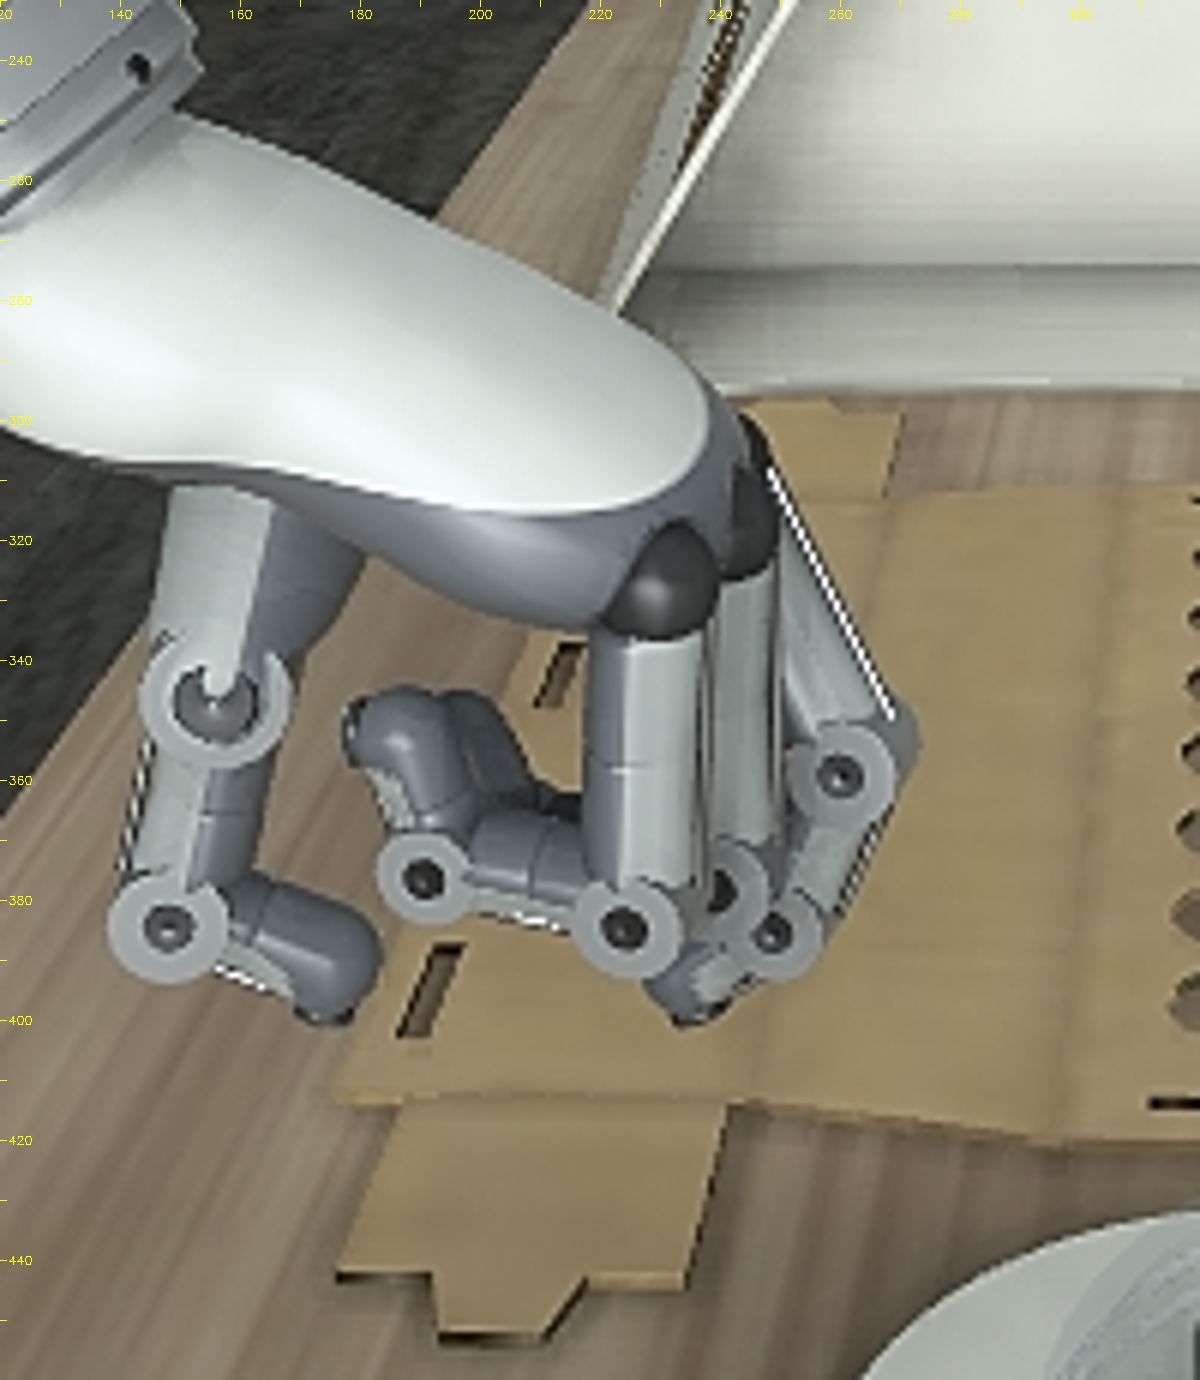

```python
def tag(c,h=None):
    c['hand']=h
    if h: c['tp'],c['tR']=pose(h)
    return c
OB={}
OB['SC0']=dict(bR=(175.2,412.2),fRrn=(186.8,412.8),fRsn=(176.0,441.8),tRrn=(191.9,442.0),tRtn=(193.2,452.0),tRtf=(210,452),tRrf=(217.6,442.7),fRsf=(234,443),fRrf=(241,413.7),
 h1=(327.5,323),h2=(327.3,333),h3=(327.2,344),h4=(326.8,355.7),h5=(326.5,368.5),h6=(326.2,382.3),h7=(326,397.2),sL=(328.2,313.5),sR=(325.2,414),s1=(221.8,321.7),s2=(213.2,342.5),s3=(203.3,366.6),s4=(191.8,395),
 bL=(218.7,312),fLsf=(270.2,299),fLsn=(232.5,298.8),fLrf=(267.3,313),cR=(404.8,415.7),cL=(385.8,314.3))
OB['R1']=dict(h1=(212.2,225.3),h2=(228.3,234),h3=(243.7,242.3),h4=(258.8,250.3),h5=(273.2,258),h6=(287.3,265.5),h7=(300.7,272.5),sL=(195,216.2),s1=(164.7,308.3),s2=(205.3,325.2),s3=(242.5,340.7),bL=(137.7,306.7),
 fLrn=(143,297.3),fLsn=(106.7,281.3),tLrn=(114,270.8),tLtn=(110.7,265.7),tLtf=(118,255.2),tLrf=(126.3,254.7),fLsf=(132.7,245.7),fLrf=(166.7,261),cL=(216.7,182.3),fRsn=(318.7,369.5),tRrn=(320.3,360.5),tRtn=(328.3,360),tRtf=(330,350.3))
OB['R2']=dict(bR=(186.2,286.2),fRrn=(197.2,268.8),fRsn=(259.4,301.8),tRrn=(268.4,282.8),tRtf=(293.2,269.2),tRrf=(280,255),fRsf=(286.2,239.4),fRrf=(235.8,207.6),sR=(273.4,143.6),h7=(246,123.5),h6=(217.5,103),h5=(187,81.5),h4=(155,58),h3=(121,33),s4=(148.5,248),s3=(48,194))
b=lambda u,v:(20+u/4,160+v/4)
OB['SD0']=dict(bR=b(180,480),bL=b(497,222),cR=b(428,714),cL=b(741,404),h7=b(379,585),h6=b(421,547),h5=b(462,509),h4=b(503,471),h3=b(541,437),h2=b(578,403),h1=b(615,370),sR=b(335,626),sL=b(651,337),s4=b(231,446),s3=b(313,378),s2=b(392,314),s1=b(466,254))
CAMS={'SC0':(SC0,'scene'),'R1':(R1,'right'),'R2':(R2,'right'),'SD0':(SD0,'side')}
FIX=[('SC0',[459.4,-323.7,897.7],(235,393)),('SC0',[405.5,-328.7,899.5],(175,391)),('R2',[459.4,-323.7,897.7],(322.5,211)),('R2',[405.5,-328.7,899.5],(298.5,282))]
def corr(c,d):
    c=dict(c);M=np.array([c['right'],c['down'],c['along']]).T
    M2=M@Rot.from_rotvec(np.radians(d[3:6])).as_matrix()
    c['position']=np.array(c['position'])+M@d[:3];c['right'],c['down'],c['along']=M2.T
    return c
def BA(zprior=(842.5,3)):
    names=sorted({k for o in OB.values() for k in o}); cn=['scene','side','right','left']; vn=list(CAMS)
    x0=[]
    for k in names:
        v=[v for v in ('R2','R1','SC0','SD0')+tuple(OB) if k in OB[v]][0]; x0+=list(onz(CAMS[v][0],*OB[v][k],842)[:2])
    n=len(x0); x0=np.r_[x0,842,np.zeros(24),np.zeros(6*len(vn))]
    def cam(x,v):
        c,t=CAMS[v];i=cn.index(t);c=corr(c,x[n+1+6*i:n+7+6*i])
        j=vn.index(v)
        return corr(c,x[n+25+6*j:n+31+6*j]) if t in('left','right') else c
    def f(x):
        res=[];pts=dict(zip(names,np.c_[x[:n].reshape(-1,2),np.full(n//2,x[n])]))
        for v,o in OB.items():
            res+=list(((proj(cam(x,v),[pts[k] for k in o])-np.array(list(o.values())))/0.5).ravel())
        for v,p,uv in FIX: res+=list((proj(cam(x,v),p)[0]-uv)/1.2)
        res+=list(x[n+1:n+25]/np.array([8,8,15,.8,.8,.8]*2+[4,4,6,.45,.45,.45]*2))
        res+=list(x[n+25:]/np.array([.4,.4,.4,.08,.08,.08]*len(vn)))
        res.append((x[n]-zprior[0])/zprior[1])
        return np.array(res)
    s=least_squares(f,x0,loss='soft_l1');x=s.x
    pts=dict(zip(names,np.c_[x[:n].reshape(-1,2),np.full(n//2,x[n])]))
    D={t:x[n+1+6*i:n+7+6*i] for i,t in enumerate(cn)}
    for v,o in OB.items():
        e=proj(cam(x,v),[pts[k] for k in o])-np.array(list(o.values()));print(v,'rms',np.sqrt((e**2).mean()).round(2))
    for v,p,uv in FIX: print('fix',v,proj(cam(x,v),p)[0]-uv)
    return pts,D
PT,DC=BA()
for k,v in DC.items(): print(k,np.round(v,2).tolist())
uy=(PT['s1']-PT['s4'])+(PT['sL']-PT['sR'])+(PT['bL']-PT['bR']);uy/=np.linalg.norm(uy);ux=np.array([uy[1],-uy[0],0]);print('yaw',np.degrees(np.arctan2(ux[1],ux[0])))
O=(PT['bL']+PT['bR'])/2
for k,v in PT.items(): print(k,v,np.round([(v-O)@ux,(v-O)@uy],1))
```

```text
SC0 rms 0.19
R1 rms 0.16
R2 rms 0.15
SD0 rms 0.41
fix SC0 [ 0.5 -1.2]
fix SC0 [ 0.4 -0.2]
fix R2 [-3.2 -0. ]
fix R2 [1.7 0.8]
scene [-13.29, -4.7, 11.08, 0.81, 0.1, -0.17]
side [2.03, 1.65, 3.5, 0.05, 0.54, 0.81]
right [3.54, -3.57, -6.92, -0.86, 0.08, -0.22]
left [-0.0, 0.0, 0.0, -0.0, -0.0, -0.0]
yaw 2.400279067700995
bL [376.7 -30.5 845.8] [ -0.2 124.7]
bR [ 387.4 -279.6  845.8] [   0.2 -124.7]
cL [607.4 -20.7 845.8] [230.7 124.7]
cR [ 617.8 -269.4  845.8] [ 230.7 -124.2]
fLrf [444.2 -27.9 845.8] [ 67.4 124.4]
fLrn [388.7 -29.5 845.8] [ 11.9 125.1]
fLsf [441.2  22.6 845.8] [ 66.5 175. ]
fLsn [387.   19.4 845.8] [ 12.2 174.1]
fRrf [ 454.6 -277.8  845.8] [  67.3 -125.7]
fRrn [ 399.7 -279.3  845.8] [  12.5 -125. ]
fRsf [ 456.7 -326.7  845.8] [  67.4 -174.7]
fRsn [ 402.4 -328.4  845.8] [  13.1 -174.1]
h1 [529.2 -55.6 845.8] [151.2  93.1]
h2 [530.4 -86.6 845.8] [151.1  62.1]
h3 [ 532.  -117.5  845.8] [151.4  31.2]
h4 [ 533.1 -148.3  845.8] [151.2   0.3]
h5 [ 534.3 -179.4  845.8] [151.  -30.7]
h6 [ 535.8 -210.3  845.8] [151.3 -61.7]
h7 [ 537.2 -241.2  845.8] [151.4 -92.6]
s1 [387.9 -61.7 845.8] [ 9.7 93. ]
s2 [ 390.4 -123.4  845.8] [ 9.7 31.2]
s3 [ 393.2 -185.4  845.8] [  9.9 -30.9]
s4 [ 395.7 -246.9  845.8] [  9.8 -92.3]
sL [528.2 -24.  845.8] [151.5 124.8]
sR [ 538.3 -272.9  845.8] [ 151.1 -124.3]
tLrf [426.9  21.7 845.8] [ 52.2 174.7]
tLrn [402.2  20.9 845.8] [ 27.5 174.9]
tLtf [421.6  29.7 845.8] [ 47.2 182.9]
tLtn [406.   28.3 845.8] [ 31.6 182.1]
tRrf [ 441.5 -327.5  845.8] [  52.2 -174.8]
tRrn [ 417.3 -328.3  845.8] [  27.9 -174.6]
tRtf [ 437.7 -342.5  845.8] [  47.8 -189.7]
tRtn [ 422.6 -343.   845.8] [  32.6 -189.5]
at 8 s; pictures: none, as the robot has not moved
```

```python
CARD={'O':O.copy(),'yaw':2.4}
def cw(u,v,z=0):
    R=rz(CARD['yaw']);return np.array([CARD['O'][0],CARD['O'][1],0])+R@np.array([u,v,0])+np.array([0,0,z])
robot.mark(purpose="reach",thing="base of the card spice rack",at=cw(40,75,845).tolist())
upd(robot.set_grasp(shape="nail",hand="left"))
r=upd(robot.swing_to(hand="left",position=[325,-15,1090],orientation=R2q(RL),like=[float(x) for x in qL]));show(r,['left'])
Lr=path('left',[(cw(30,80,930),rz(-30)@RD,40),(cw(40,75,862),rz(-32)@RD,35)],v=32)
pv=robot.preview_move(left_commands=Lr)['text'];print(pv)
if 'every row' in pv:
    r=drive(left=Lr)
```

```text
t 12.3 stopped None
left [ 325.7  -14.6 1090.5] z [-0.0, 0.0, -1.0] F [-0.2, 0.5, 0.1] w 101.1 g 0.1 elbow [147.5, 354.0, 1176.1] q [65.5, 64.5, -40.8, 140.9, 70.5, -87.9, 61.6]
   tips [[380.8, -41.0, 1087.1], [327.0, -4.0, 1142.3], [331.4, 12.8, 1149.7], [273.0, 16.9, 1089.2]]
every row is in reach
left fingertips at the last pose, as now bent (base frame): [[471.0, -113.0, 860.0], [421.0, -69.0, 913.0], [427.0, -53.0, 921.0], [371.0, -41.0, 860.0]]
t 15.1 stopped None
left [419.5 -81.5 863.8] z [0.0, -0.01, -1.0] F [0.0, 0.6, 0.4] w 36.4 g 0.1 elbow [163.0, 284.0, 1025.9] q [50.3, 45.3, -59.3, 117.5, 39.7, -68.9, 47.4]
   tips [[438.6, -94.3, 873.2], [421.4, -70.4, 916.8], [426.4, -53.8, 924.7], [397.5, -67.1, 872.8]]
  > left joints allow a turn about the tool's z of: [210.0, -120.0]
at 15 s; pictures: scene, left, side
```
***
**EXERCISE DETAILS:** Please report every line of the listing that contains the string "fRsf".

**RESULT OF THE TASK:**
OB['SC0']=dict(bR=(175.2,412.2),fRrn=(186.8,412.8),fRsn=(176.0,441.8),tRrn=(191.9,442.0),tRtn=(193.2,452.0),tRtf=(210,452),tRrf=(217.6,442.7),fRsf=(234,443),fRrf=(241,413.7),
OB['R2']=dict(bR=(186.2,286.2),fRrn=(197.2,268.8),fRsn=(259.4,301.8),tRrn=(268.4,282.8),tRtf=(293.2,269.2),tRrf=(280,255),fRsf=(286.2,239.4),fRrf=(235.8,207.6),sR=(273.4,143.6),h7=(246,123.5),h6=(217.5,103),h5=(187,81.5),h4=(155,58),h3=(121,33),s4=(148.5,248),s3=(48,194))
fRsf [ 456.7 -326.7  845.8] [  67.4 -174.7]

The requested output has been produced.